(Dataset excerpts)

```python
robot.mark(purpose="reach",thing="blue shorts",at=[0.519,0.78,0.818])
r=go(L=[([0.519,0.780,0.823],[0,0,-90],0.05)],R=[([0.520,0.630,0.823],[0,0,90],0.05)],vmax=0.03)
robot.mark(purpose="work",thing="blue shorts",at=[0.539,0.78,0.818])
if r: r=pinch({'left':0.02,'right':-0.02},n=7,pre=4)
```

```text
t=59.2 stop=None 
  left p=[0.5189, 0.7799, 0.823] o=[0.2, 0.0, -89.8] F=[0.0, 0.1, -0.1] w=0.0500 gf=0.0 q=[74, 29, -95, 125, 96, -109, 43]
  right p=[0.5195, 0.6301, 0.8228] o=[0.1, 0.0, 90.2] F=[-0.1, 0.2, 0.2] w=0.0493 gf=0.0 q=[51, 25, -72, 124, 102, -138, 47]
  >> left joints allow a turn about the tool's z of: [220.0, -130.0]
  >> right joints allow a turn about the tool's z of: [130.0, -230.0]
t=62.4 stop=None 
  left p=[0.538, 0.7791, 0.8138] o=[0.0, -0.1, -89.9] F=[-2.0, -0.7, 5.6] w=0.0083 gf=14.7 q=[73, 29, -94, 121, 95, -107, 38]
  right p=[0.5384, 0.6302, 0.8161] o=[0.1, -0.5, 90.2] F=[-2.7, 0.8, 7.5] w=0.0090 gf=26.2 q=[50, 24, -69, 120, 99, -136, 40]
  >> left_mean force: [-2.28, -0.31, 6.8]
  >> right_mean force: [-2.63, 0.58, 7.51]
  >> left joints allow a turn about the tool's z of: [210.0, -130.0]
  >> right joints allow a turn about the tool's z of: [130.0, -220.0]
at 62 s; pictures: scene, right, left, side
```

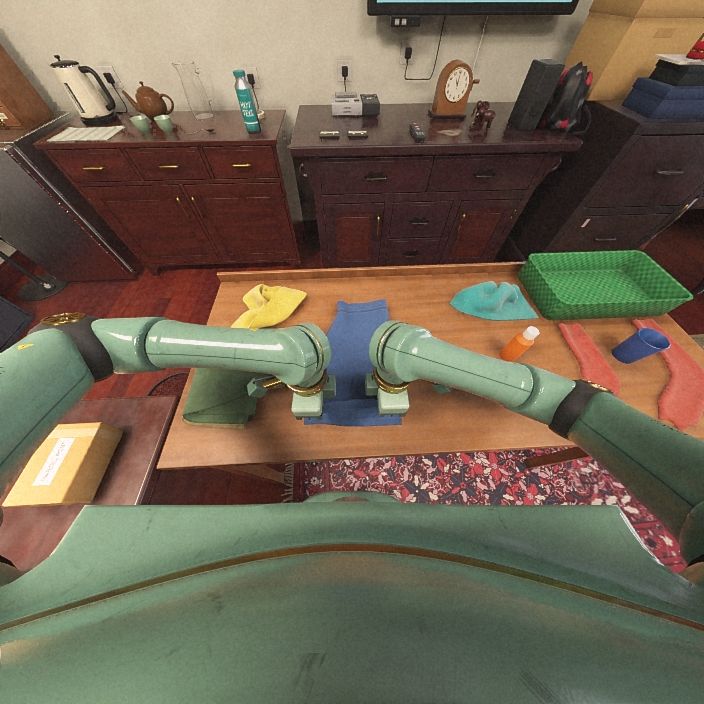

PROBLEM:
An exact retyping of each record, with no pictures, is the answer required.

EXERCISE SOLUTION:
```python
robot.mark(purpose="reach",thing="blue shorts",at=[0.519,0.78,0.818])
r=go(L=[([0.519,0.780,0.823],[0,0,-90],0.05)],R=[([0.520,0.630,0.823],[0,0,90],0.05)],vmax=0.03)
robot.mark(purpose="work",thing="blue shorts",at=[0.539,0.78,0.818])
if r: r=pinch({'left':0.02,'right':-0.02},n=7,pre=4)
```

```text
t=59.2 stop=None 
  left p=[0.5189, 0.7799, 0.823] o=[0.2, 0.0, -89.8] F=[0.0, 0.1, -0.1] w=0.0500 gf=0.0 q=[74, 29, -95, 125, 96, -109, 43]
  right p=[0.5195, 0.6301, 0.8228] o=[0.1, 0.0, 90.2] F=[-0.1, 0.2, 0.2] w=0.0493 gf=0.0 q=[51, 25, -72, 124, 102, -138, 47]
  >> left joints allow a turn about the tool's z of: [220.0, -130.0]
  >> right joints allow a turn about the tool's z of: [130.0, -230.0]
t=62.4 stop=None 
  left p=[0.538, 0.7791, 0.8138] o=[0.0, -0.1, -89.9] F=[-2.0, -0.7, 5.6] w=0.0083 gf=14.7 q=[73, 29, -94, 121, 95, -107, 38]
  right p=[0.5384, 0.6302, 0.8161] o=[0.1, -0.5, 90.2] F=[-2.7, 0.8, 7.5] w=0.0090 gf=26.2 q=[50, 24, -69, 120, 99, -136, 40]
  >> left_mean force: [-2.28, -0.31, 6.8]
  >> right_mean force: [-2.63, 0.58, 7.51]
  >> left joints allow a turn about the tool's z of: [210.0, -130.0]
  >> right joints allow a turn about the tool's z of: [130.0, -220.0]
at 62 s; pictures: scene, right, left, side
```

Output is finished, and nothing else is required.